A well-informed public is one of the key elements for the functioning of a democracy. However we must acknowledge the paradoxical nature of the present public that is global in size but limited to conversing through a computer screen. These days it seems a well-informed public is a public that knows the whereabouts of the Kardashians, and a well-informed president knows exactly when Obama begins to wiretap his cellphones. This is largely due to the advancements in technology that have allowed the public sphere to engage with information as soon as it is known, for the most part globally, and yet with this massive expansion, the public sphere becomes limited to anyone with a smartphone or access to the internet. We therefore believe in, and communicate and engage with a public that is intangible: never seen, never felt, but definitely active. We are thereby engaging with several different codes and formulas that operate invisibly behind our computer screens.
Jurgen Habermas defined the bourgeois public sphere where people would meet to discuss, debate and evaluate policies and the society they lived in. Habermas credits the editorial section of newspapers as a medium through which the public was able to convey their ideas and thoughts to the state. These discussions would inform politics, and the state was thus guided by these discourses, which had the power to undermine or elevate power in a certain time or place. The vision of older times when intellectual people (mostly men with long beards) would meet in Parisian style coffee shops and discuss their worries, concerns and apprehensions seems to belong to a bygone era, when cafes and pubs were recognized as intellectual spaces devoted to discussing political action. Now I go to coffee shop concerned about how badly they are going to mispronounce my name this time (Akesha being one of the worst.) No matter the milieu, old public spaces or new ones, codes are are introduced by virtue of the multivalent interactions that take place in that space. And these codes have the power to run the software of our thinking, have the power to encourage people what to talk about, how to talk about it and how they should feel about it. And perhaps most important, how they should react to it.

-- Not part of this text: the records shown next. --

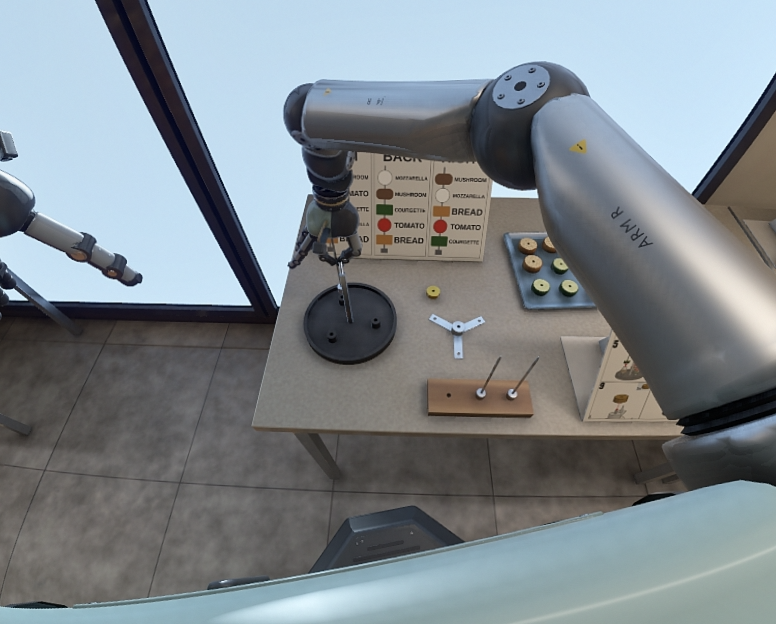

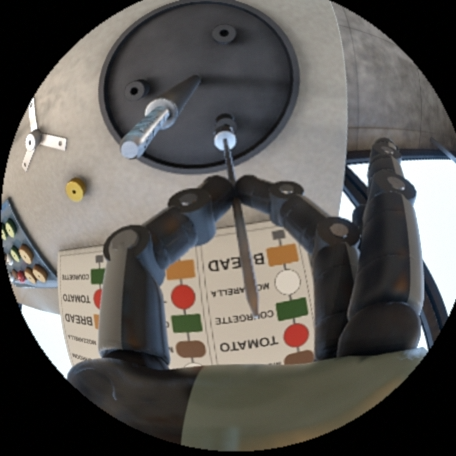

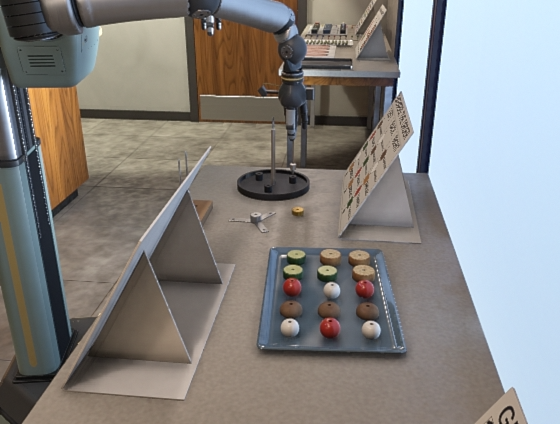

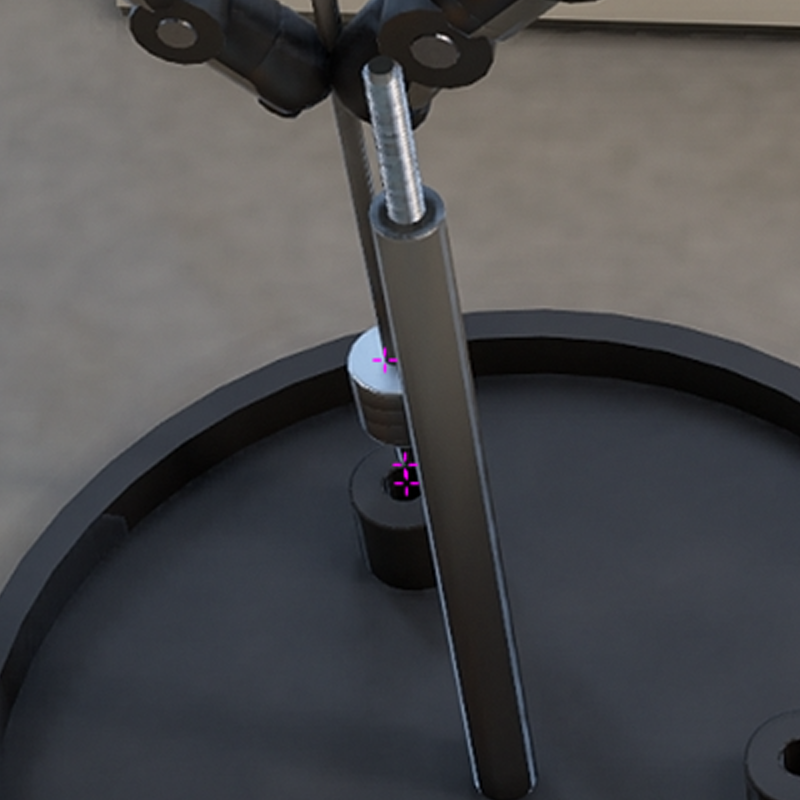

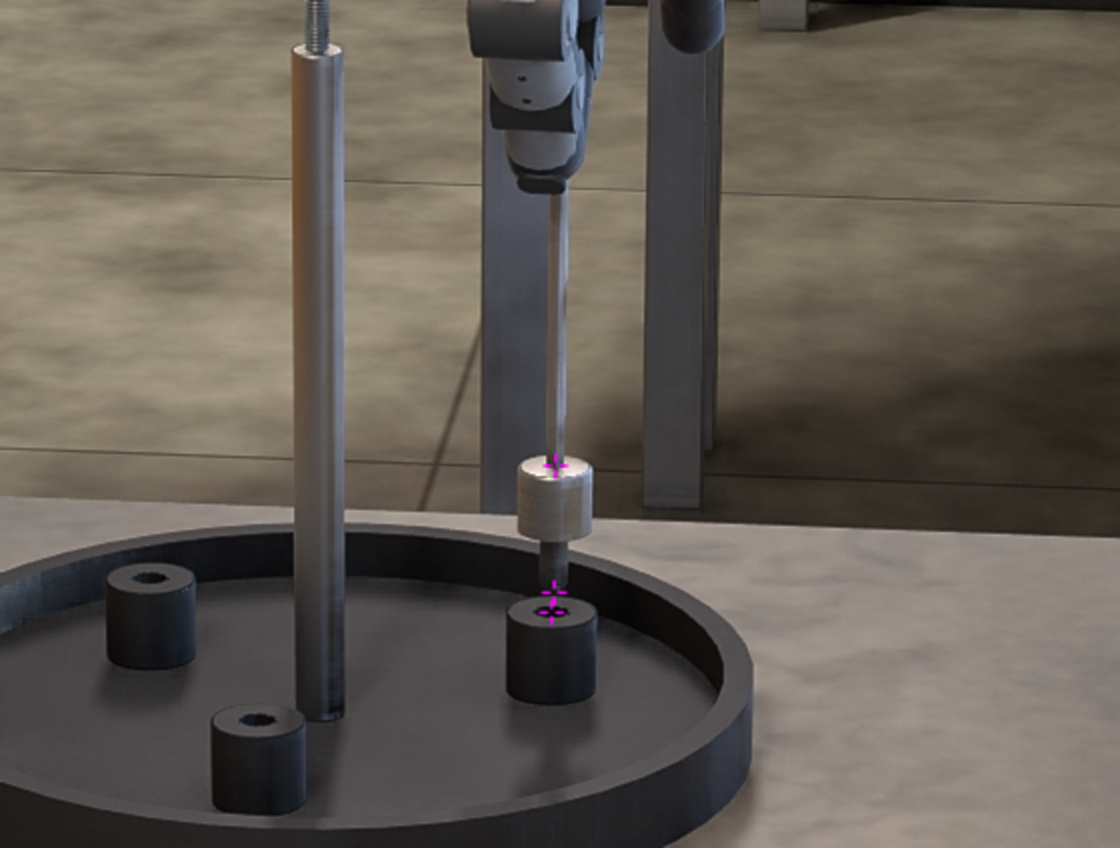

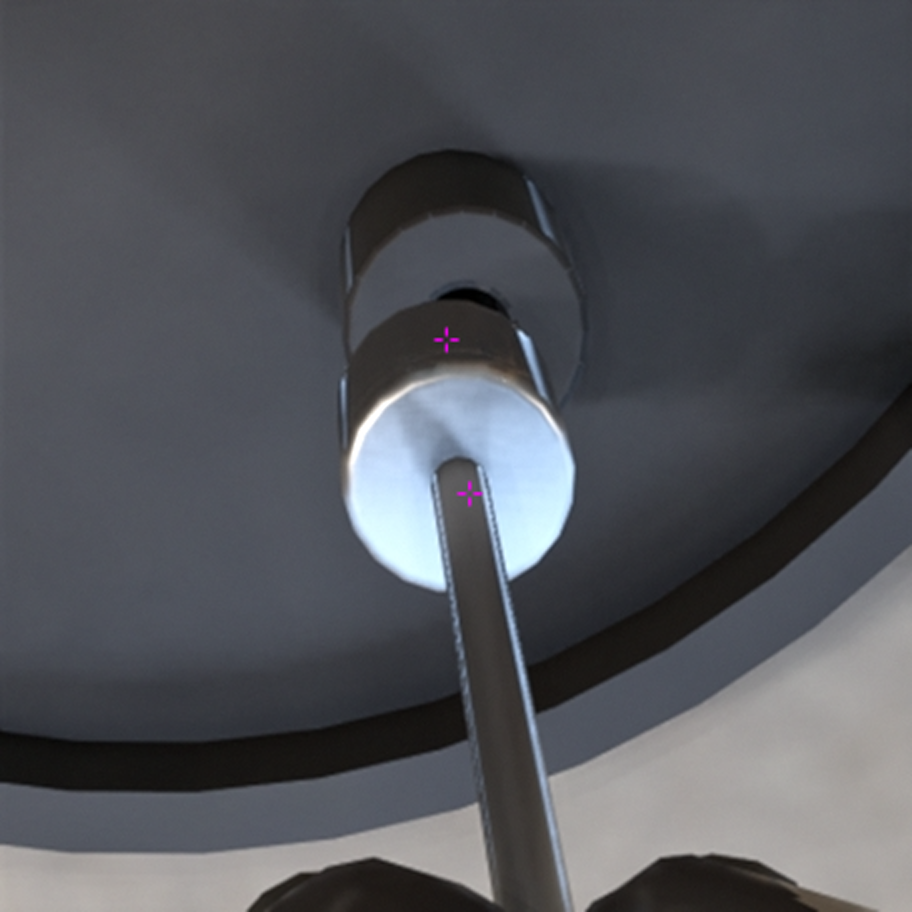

The setting of this public engagement has now transformed from coffee shops and libraries to Twitter and Facebook where new codes have come to shape discourse on these mediums. This transformation is critical to understanding how the public sphere now engages and how that impacts not just local politics but global politics. People now hold in the palm of their hands the potential to find any information they seek, and that information is usually (always) in agreement with their existing beliefs and views. People now have the potential to edit their own experience of world events. Using various search engines (mostly Google) we may find information to back our beliefs and discard the information that perhaps doesn’t. In step with our tendency toward confirmation bias, now our beliefs and views are regularly confirmed as a result of the algorithms set by Google and Facebook that mechanically calculate and manipulate our sense of identity. We have become victims of our own algorithms.
Understanding the impact of technology on the public sphere is complex. Technology has simultaneously aided and disrupted the very foundations by which public engagement is structured. The idea that we now have a global platform where people can instantly communicate by “tweeting” live, or even the fact that the word “tweet” is no longer defined as a sound birds make, but a message/image a user posts on Twitter, clearly highlights the massive transformation the public sphere has experienced. The public is now global, well-connected, and young, but also seem to be failing to recognize the power of these mechanical entities and complex coding that now govern our web lives.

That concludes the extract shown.